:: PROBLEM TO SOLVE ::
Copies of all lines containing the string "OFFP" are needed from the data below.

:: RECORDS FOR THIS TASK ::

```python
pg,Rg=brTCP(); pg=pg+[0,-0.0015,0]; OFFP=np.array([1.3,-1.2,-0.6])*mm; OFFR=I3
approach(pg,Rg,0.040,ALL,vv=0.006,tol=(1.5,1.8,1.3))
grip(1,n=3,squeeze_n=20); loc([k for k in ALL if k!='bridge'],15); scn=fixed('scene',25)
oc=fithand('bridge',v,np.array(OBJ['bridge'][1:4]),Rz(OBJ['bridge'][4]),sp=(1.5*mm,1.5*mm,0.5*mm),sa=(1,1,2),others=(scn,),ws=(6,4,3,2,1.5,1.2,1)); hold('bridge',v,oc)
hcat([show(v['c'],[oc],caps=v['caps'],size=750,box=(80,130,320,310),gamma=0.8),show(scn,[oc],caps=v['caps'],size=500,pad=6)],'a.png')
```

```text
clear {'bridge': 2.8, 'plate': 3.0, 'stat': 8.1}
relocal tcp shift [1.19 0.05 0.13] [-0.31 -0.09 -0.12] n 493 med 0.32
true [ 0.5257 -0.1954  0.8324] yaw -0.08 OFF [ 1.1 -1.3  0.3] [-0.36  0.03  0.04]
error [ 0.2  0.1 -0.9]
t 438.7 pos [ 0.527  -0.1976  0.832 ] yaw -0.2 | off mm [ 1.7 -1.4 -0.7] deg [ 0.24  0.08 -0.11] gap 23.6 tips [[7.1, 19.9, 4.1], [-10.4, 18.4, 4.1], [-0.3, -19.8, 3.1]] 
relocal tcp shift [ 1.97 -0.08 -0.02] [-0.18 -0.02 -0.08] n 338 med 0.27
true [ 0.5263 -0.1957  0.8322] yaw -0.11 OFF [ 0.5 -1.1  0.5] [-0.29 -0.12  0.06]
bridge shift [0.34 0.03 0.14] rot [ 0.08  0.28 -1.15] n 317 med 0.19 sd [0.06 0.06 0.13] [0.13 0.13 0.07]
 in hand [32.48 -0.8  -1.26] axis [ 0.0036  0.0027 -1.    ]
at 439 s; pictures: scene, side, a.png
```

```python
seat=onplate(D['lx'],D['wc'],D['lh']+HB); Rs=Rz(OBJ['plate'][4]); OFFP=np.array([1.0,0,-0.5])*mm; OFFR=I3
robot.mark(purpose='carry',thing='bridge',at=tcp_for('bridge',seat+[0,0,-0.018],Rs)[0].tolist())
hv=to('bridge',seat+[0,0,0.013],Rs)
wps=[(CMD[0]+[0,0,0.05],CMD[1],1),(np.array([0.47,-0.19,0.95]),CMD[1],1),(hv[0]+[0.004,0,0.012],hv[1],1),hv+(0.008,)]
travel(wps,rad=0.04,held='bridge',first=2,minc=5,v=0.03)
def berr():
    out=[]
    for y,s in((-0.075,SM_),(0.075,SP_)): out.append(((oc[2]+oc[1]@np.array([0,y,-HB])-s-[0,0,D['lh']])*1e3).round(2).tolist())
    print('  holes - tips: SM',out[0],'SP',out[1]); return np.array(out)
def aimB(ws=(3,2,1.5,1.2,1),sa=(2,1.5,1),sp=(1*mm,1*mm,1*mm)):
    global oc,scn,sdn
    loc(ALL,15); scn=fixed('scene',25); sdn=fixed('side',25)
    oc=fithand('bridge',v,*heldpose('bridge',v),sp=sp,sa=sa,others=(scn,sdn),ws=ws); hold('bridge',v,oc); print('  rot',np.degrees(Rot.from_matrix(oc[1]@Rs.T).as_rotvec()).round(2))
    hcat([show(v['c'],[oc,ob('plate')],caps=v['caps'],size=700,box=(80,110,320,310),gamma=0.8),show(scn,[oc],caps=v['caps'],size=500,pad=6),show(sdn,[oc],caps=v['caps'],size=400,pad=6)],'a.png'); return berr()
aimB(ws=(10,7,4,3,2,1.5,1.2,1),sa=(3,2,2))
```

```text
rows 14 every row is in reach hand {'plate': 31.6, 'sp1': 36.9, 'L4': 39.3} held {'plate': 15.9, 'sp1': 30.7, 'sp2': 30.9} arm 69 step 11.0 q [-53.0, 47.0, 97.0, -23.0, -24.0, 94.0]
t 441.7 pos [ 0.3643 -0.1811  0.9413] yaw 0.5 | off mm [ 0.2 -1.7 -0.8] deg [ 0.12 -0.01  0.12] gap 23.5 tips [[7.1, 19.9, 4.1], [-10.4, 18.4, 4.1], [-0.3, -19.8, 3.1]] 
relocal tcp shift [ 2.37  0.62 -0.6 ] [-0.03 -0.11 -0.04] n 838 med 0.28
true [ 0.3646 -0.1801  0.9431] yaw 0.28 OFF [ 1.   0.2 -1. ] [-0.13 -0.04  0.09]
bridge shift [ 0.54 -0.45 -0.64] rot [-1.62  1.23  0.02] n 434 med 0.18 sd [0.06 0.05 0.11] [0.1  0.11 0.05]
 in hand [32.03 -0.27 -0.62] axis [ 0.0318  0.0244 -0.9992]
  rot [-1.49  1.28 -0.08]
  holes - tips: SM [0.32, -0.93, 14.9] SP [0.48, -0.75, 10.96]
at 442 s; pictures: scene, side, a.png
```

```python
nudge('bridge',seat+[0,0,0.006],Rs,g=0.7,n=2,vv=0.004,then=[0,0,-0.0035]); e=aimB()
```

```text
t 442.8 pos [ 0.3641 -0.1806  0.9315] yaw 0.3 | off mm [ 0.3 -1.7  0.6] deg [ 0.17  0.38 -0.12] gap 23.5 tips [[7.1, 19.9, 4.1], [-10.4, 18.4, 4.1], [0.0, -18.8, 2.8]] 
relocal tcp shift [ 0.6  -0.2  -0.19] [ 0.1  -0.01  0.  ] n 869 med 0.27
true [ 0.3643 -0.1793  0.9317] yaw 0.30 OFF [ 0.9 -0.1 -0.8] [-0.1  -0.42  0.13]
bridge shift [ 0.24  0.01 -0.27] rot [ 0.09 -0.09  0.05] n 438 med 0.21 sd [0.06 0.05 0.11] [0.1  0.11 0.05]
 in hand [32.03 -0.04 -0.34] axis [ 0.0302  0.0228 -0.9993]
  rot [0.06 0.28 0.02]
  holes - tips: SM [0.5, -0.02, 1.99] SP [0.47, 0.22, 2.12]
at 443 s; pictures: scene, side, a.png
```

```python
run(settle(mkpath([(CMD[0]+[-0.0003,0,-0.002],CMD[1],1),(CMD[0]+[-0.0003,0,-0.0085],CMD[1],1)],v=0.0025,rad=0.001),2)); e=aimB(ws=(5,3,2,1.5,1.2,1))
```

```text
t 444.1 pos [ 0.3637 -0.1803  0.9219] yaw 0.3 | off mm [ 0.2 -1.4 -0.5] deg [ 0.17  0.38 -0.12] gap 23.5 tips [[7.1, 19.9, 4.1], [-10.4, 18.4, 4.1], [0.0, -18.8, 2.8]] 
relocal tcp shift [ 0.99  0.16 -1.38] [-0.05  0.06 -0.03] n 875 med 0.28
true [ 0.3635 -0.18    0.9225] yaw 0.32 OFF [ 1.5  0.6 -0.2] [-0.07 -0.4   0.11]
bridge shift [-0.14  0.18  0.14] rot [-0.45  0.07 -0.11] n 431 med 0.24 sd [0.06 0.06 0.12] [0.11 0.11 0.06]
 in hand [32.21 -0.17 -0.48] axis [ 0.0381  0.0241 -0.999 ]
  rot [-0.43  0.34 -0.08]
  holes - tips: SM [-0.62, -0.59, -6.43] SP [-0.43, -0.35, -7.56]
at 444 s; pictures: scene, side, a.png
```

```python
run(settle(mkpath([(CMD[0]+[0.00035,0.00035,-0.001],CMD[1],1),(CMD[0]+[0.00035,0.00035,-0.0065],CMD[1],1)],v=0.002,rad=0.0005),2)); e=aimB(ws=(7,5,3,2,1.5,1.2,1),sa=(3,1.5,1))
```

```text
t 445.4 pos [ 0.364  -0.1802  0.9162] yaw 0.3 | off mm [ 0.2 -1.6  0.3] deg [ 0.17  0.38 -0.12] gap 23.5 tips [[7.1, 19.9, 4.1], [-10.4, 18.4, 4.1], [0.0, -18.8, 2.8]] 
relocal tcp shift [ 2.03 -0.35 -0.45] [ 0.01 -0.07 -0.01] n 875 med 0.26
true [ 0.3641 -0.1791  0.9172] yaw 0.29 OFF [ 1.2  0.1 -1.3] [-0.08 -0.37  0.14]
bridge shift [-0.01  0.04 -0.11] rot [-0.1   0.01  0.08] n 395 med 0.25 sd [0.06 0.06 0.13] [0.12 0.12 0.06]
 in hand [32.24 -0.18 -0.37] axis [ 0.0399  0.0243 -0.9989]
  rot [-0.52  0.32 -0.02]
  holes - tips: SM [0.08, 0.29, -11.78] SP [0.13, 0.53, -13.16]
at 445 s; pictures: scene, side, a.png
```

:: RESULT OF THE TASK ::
pg,Rg=brTCP(); pg=pg+[0,-0.0015,0]; OFFP=np.array([1.3,-1.2,-0.6])*mm; OFFR=I3
seat=onplate(D['lx'],D['wc'],D['lh']+HB); Rs=Rz(OBJ['plate'][4]); OFFP=np.array([1.0,0,-0.5])*mm; OFFR=I3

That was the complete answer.